Командир Красногвардейского отряда Павел Ильич Кирсанов, член Партии Большевиков с восемнадцатого года».
«Что за чушь?» — подумал Николай. Неужели Сигизмундов думает, что он поведется на этот бред? Похоже, что автор донесения или хлебнул лишнего, или нанюхался модного в то время кокаина, упустил арестованных, а когда протрезвел — испугался и принялся строчить оправдательные бумаги.
Однако на этом раздел еще не кончался.
«4 февраля 1919 г.
Начальнику уездной Чрезвычайной Комиссии по борьбе с контрреволюцией и саботажем товарищу Гельфанду от следователя указанной ЧК с особыми полномочиями Захара Прохоровича Барсукова.
Рапорт.
Расследуя дело о бегстве из-под стражи сорока четырех врагов Советской власти, из которых девятнадцать — арестованные белогвардейцы, четырнадцать — представители местной буржуазии и лавочники-спекулянты, а остальные одиннадцать из поповского сословия, я выяснил следующее.

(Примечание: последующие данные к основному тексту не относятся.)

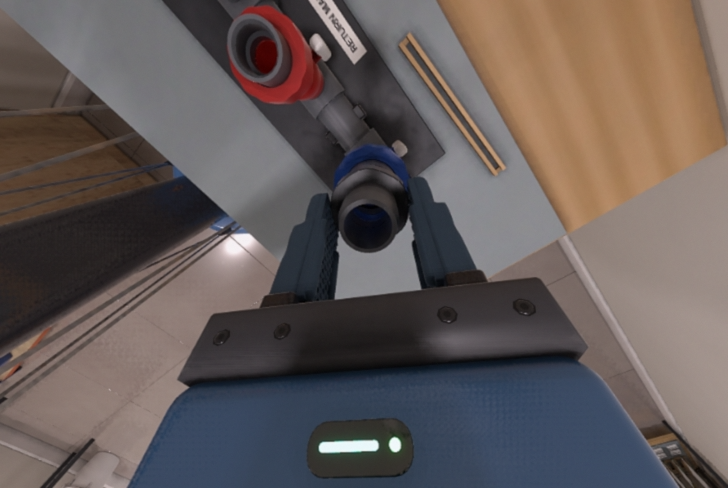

Ничего таинственного в случившемся я не усмотрел. По моему убеждению, побег произошел посредством подкупа караульных и самого начальника охраны Кирсанова. Какой-то запах действительно имел место в камере, но при такой скученности заключенных я не усмотрел в том ничего странного. Зато, проверив происхождение самого Кирсанова, обнаружил, что оно совсем не пролетарское. Отец его до революции владел скобяной торговлей в Тамбовской губернии, а сам он был студентом Московского университета, и неизвестно еще, как ему удалось проникнуть в ряды нашей Партии. Пользуясь данными мне особыми полномочиями, я приказал Кирсанова и всю допустившую побег караульную смену расстрелять, а расследование прекратить. Поиск сбежавших поручен специальному отряду под командованием члена Партии, бывшего балтийского матроса Толстоногова.
Следователь уездной ЧК с особыми полномочиями Захар Прохорович Барсуков».